MedTech Connect logo MedTech Connect

Pivotal Healthcare

Imagine you’re stuck in your dorm with the flu. You’re in no condition to walk, drive, or ride a bike. Your parents are hundreds of miles away. Now, imagine summoning a nurse practitioner to your location with a few taps on your iPhone.

Pivotal Healthcare

Pivotal Healthcare, led by CEO Sal Braico, is a HealthTech startup offering house calls and telemedicine with a unique combination of target markets, technology, and operational efficiency. This is Sal’s fifth C-level role in the health space, where he worked on products ranging from medical devices to software. Pivotal is currently raising Series A funding.*

It might be easier to explain Pivotal by what it doesn’t do. It doesn’t accept insurance, it doesn’t cover every big city, it doesn’t have a clinic for patients to visit, and it doesn’t require a phone call to make an appointment.
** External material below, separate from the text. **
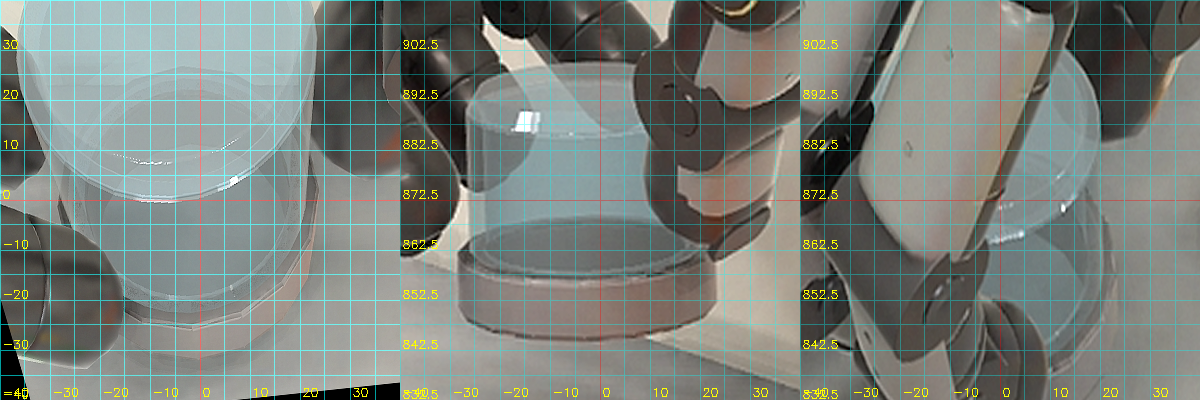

Pivotal’s target audience is university students. They pay a semester fee—no co-pays. Non-members pay a per-visit fee, currently $189, which covers most treatments.

Pivotal also offers plans for employers. These plans complement high-deductible health insurance plans and roles where sick days impact revenue (e.g., retail, delivery).

Their subscription makes for more predictable revenue and obvious interventions. Renewal times are critical. University students (and their parents) have an incredibly predictable sales calendar and provide a source of affordable marketing labor. Employers renew on an annual cycle.

So, what makes this a HealthTech startup? Pivotal has iOS and Android apps that streamline appointment scheduling with intelligent triage to match care providers to symptoms. They built integrated systems for route planning, billing, member management, member communications, and an Electronic Medical Record (EMR) on the back end. The software helps minimize downtime and administrative overhead.

Pivotal’s focus on university students gives them an acquisition advantage: word of mouth. Pivotal claims a cost to acquire customer (CAC) of $43, which isn’t bad for a membership costing $60/month. They’re raising funds to expand to other university markets, each presumably having a TAM (total addressable market) in the tens of thousands of students.

Overhead expenses are a challenge in any service business. Their gross margin (the portion of revenue remaining after subtracting COGS, cost of goods sold) projections of around 50% look favorable for their size, assuming the vehicle expenses are included in the COGS calculation.

Other questions for investors include their moat, ability to hire and retain medical staff, and ability to efficiently open new locations.

If they keep growing, Pivotal Healthcare demonstrates a path to delivering good value for money in a usually high-cost industry.

*The usual disclaimers apply: at the time of writing, I’m not an investor or otherwise financially involved with Pivotal Healthcare. The photo is AI-generated. I’m profiling this startup for educational purposes.